併せて、栄養のバランス、ビタミンやミネラルをしっかり摂ると言う様なごく普通の事です。
また、軽度の汚染地に住んでいる子供達は、放射性物質が体内に入っても速やかに排せつさせる為に、ペクチンみたいな物を使ってみなさいという様な事は言っています。

阪口:これはベラルーシの方が?又は国としてやっているのでしょうか?

菅谷:国として子供達にその様にやっていますね。去年の夏向こうに行ってきましたが、
子供達はやっぱり相変わらず、抵抗力が低下しています。舞踊のレッスンをしてても疲れやすくて、また授業も短縮しているんですよ。低濃度汚染地ですから。福島市の原発寄りの地域はチェルノブイリと同じ位の汚染度なんですよ。そういう所に子供さんがいること自身、考えた方がいいんじゃないかなぁ。
放射性物質は目には見えないし、においも味もないから、だんだん忘れていっちゃって、これが後でいろんな事を起こさなきゃいいなぁって。

安全なところに住める、移住権って権利はあっても、子どもたちは、自分たちで言えないじゃないですか。せめて放射線の影響を少しでも低減させる方策って言うのを考えてあげなきゃいけない。

阪口:あの事故から26年たってもそんな状態なんですね。

菅谷:私は阪口さんからいただいた中国の放射能を防ぐ食材や漢方薬の研究の資料をみせてもらって、ある意味科学的だと思ったんです。だからチェルノブイリのときより、一歩進んだ形の事をやっていただきたいですね。 しかも、チェルノブイリの場合は、ずっと遅れての対応ですから、阪口さんのグループは、とても早い対応です。
私としてもとてもありがたいと思っています。

阪口:チェルノブイリの場合は甲状腺ガンが出始めるまでの間というのは、低線量の放射能被曝を防ぐ為の生活はできなかったのでしょうか?

菅谷:できなかったですね。 だってうんと貧しいもの、それはもう本当に気の毒な位ですよ。
特に汚染の村々、汚染地なんて、ちょうど旧ソ連が崩壊したままの状態ですからね。 日本は、チェルノブイリに比べれば、食事も選びやすい環境です。

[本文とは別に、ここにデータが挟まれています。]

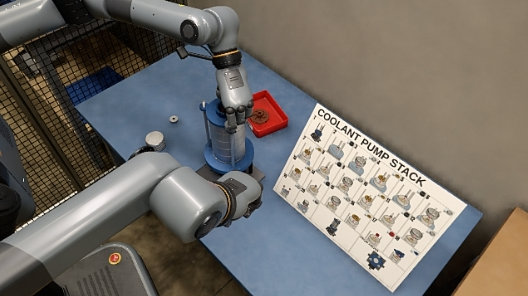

今回皆さんの様に早い時期に、せめてこれだけはやったらどうですかという提示はすごく大事だと思いますよ。

img140928a.jpg

3.11以降、コミュニティが崩壊している

菅谷:実は、この間福島にお住まいの方がご夫婦で来られました。「ガンが出たから大変でしょ?」と言う話になりました。 自主避難で、お母さんと中学3年生のお嬢さんが、入試のために松本市に来てます。お父さんは福島でばらばらの生活です。
中学生の高学年や高校生の女子の会話で、大変なことになっているんです。
「私達はもう国から捨てられちゃったんだよね」と・・・言っていると。
こういう表現でびっくりしました。
少し前になりますが、やっぱり中学生とか高校生の子供達の会話で「もう私達は被曝しちゃったんだよね、だからもう結婚できないよね。 それに子供も産めないよね」と言うことを言っているとのことでした。

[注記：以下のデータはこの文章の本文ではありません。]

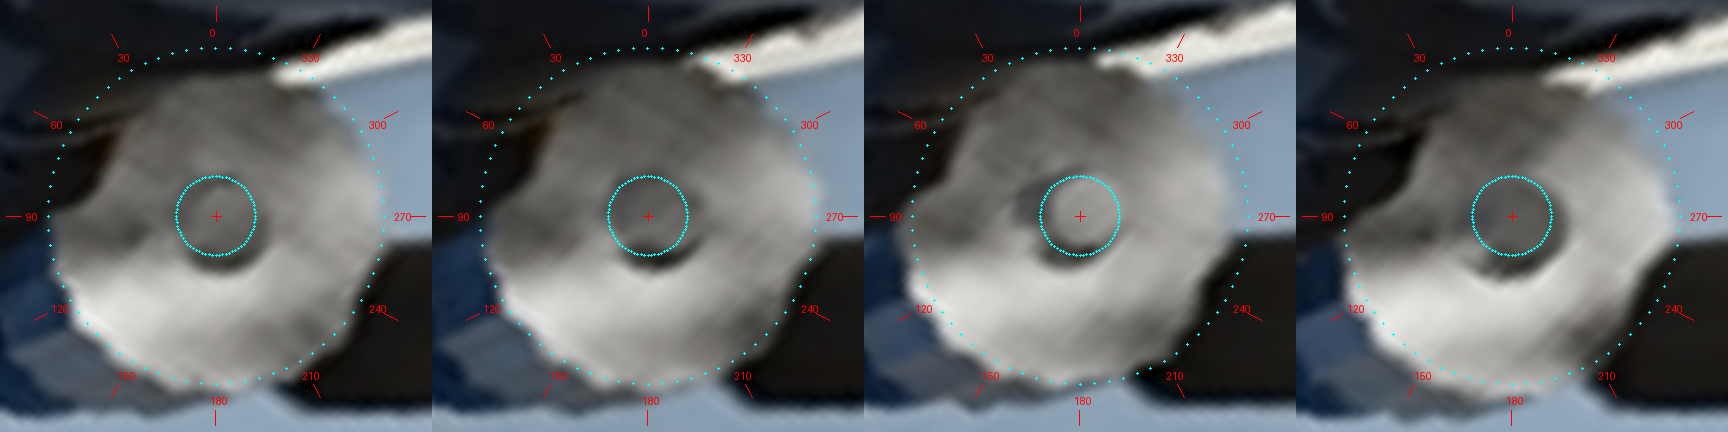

それを聞き、私は本当に大変な事になってしまったと思いました。
とにかく、この子供達の肉体的な健康維持はもちろん、早くメンタルな部分を何とかしないといけないと思い、国に対して声をあげました。
でも、きちんとやらないですね・・・。 21世紀を背負ってくれる子供達に対してこんな対応をするというのは、これはもう憤りを越して唖然としてしまいました。

阪口:そういう話は噂には聞いてますが、表に出てこないですね。ケアが必要なことという風に、きちんと認識されていないと思います。

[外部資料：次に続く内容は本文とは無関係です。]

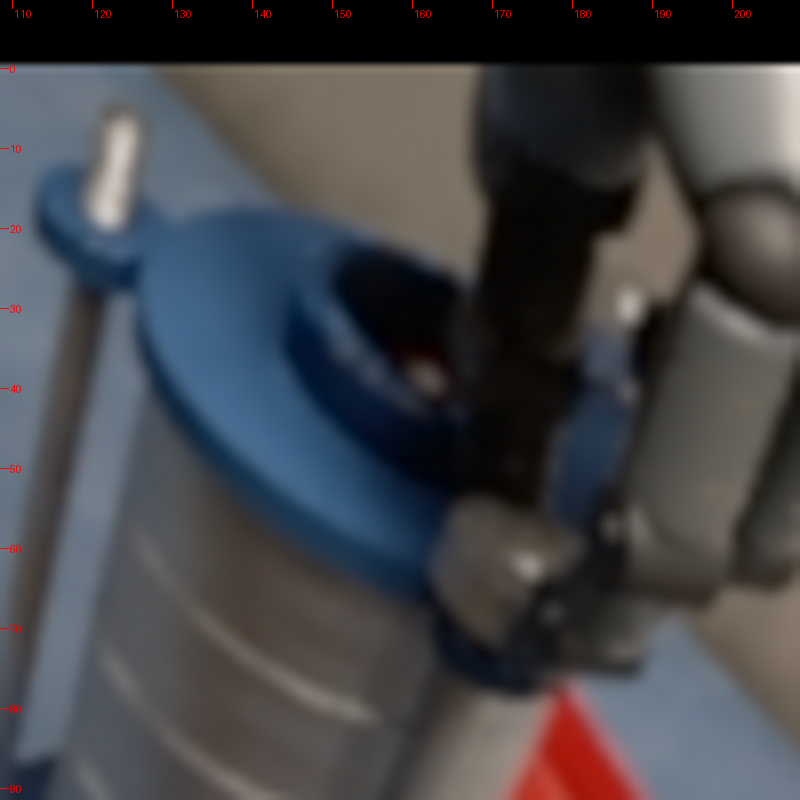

菅谷:本当に原子力災害の残念な事は、一つは地域の経済とか産業が全部壊滅してしまう事です。 二つ目は、そこのコミュニティーが壊れてバラバラになってしまう事。私がお聞きした福島の例ですが、自主避難をしていた人が、故郷のお家にたまに子どもを連れて戻ると、町の皆さんがこう言うそうです。
例えば、“阪口さん、何よ、あなた逃げたの”って。
もうね、怒号だそうです。 かつてはあんなに親しくしていた人達だったのに、全部崩れてしまった。だからもうコミュニティーはなくなってしまいますね。

三つ目は、「家族の崩壊」です。
松本に来ている方で、何人か、もう離婚しているのです。小さなお子さんを連れ、来てるじゃないですか。お父さんは仕事の関係で福島に残ってる。で、当初の頃はお父さんはこっちへくるんですが、その後お父さんは向こうにいるうちに放射能の影響って見えないから、忘れちゃうんですよね。そして、奥さんや子供達に帰って来いと言うわけです。奥さんは当然帰れないと言って、結局は話がこじれちゃって。私はこっちに残るって・・・そういう時に女性ってわかるんですよね、お父さんってこういう人だったって。